I was at a wedding recently with singing waiters and it was great, they really got the crowd going and it meant the time between the meal finishing and the evening guests arriving went really quickly.

LabradorVibe · 07/10/2022 13:38

Depending on how many guests, and location for eating canapes vs the wedding breakfast, you might need a bit more time to get everyone seated. For a group of 100+, 15 minutes to move to a new room, find your table and get sat down feels tight.

Alternatively, your guests might be easier to herd than mine were!

parietal · 07/10/2022 13:48

Speeches early is good for the people giving the speeches to get it done and no longer have nerves. And the food is plenty early.

Hgak · 07/10/2022 22:10

Thanks all! I'm glad to see people have enjoyed the singing waiters!

Really good points about speeches being between courses being awkward and tables served at different times. Not to mention some people being slower eaters! Neither the groom or best man is keen on public speaking and will be keeping them short but I'll ask them if they want to do them before we eat or after.

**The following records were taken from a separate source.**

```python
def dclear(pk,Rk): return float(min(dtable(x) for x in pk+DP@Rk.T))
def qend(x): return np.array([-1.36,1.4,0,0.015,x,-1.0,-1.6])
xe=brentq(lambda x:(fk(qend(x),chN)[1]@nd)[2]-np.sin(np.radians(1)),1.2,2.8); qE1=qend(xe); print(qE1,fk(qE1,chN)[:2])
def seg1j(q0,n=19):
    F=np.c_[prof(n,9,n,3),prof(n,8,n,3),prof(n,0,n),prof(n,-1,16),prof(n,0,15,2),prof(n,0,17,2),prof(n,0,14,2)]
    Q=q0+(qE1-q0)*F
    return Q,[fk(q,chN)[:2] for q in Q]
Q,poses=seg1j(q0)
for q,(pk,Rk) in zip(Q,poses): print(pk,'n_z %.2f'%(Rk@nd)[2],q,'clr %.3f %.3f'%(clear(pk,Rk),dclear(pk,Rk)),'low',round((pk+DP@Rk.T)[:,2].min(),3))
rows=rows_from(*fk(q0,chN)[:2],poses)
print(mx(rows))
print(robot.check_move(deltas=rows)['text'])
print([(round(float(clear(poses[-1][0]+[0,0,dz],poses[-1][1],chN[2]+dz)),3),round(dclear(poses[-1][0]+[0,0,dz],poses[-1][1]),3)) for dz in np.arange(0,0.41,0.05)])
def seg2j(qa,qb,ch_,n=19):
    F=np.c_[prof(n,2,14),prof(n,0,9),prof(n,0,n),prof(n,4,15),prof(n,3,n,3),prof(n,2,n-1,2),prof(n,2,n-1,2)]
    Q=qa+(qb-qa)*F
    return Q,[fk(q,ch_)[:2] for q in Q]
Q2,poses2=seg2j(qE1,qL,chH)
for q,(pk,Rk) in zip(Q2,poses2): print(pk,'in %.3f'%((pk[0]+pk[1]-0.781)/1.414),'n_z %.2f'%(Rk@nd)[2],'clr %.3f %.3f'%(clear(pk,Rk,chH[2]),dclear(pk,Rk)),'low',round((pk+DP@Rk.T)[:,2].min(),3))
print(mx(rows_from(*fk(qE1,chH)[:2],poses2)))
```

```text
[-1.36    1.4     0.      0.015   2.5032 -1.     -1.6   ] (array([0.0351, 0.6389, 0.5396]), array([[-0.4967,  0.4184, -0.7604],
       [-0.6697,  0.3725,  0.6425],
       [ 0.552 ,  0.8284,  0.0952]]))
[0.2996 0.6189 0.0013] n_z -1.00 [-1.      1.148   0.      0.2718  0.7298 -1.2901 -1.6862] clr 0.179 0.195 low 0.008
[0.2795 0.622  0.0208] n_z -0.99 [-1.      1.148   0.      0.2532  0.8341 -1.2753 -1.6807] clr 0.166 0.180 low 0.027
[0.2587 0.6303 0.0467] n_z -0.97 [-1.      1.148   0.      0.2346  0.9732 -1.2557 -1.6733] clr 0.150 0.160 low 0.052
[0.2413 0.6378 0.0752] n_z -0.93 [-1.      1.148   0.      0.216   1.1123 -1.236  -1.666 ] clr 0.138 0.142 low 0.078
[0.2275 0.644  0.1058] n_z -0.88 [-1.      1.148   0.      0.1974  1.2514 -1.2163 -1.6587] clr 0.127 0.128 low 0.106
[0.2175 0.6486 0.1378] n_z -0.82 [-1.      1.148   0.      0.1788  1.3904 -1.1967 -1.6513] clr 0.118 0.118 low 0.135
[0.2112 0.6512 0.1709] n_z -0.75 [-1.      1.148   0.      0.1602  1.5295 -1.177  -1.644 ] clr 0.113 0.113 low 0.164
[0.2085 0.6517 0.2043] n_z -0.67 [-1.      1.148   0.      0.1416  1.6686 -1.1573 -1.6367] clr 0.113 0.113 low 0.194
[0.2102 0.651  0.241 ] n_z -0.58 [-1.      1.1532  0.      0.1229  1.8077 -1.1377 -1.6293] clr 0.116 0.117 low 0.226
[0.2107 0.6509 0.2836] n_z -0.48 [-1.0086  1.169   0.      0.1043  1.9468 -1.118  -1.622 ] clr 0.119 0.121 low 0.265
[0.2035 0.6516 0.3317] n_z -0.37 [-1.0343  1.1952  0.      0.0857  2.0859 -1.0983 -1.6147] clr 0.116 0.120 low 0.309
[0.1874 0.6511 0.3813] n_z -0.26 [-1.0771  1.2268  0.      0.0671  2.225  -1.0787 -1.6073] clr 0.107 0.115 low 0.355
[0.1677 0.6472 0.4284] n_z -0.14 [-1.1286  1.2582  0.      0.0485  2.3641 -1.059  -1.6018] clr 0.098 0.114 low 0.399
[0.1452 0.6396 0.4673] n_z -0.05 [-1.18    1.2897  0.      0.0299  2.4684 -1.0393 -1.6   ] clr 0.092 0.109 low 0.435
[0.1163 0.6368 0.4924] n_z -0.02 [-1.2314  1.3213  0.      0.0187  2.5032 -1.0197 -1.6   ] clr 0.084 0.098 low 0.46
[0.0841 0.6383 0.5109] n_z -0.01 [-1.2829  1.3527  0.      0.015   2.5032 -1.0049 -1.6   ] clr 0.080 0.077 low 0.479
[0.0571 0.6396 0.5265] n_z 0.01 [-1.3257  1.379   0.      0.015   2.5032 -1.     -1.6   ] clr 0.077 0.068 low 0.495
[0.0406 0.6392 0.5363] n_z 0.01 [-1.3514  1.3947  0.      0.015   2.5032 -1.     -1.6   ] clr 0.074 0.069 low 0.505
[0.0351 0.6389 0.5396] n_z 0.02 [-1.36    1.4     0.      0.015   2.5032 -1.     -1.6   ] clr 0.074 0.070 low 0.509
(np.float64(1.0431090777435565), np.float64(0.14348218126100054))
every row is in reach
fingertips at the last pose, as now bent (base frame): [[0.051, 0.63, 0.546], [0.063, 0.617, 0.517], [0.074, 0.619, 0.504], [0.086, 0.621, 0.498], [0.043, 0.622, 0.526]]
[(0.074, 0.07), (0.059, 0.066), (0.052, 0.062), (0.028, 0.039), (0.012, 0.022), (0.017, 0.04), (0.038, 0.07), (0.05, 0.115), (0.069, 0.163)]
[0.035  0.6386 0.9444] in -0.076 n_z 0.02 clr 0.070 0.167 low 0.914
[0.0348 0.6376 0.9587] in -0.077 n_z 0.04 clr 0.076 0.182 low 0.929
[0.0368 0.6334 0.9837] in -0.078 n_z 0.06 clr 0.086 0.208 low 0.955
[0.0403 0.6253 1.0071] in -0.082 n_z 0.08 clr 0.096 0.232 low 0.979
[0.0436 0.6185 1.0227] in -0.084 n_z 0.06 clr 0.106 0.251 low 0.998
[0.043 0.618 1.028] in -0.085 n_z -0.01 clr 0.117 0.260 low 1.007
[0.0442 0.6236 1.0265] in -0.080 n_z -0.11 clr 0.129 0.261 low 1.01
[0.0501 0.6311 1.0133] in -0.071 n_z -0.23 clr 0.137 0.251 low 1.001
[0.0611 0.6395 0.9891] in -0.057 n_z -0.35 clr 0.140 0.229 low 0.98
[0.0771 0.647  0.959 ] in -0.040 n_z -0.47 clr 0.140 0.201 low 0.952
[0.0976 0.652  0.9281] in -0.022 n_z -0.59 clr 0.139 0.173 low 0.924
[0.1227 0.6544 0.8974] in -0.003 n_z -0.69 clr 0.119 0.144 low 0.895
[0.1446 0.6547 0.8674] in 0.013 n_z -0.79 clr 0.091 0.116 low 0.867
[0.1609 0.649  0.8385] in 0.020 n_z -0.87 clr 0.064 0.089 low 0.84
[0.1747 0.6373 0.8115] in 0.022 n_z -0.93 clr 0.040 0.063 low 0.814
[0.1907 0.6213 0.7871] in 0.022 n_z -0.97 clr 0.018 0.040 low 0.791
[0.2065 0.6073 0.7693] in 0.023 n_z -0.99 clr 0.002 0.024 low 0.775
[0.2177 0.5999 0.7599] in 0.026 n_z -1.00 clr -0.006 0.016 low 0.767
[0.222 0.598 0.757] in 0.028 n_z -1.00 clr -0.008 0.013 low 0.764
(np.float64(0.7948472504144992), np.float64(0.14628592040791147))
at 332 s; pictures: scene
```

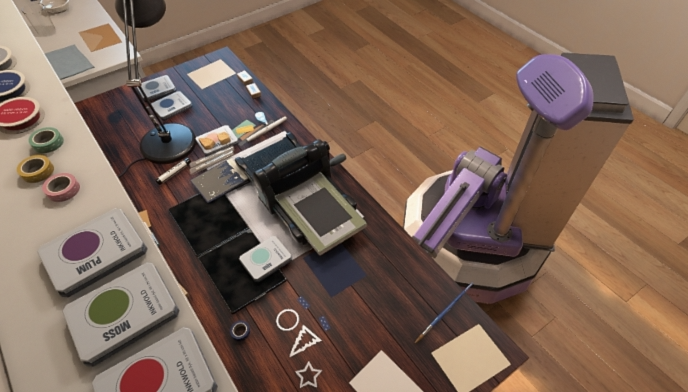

The only reason for such specific timing is the football - maybe England will go out in the group stages and save me the bother 🤞(I'm not that nice now!!) Does anybody know if games go to extra time in the first half??

When we sit down for dinner, it's just the other end of the room from the drinks but I'll definitely speak to the venue about what timing they need for all the stages and heed their advice!

Although I'm not having a proper photographer, my older brother used to have a side job as a wedding photographer and has a great camera. It often seems like he can't even go out for milk without taking 50 photos so I know he'll definitely be taking plenty of photos, we just don't want to go off and leave the guests to have photos taken somewhere else. Very good point made about having time to talk to everyone. We'll have about 80 guests and I want time to have a drink myself!!

Thabk you all so much, loads to add to my list to discuss with the venue!

OP posts:
GlacindaTheTroll · 07/10/2022 22:23

Does anybody know if games go to extra time in the first half??

No, they don't.

45 mins: first half
15 mins: half time
45 mins: second half
variable: time added on for stoppages
Final whistle

But, if at final whistle it's a draw and a win is needed then it continues
30 mins: extra time (15 each way, brief break whilst they swop ends)

If still no result
variable: penalty shootout

People will want to watch the whole game if they can, but are (generally) more likely to put up with missing the start (esp as they usually show first half highlights during half time). But no-one will want to be peeled away from extra time or a penalty shootout

Hgak · 07/10/2022 22:33

Thanks!! If it goes to penalties, I'd probably go down and watch it myself!!

I really don't mind when people come back up, will be an open bar in the reception but since the downstairs bar will have other people in it, they'll have to pay for drinks down there, so I do expect people will come back up!

OP posts:
cravattwat · 07/10/2022 22:55

I went to a couple of weddings with singing waiters last year and they were brilliant.

If you'd asked me beforehand I totally would have said they were cringe and not my thing but honestly everyone loved it.

It also got people energized again after a big meal and too much wine.

Timeline looks mostly good but agree about getting the speeches done all at once and split the band sessions in two.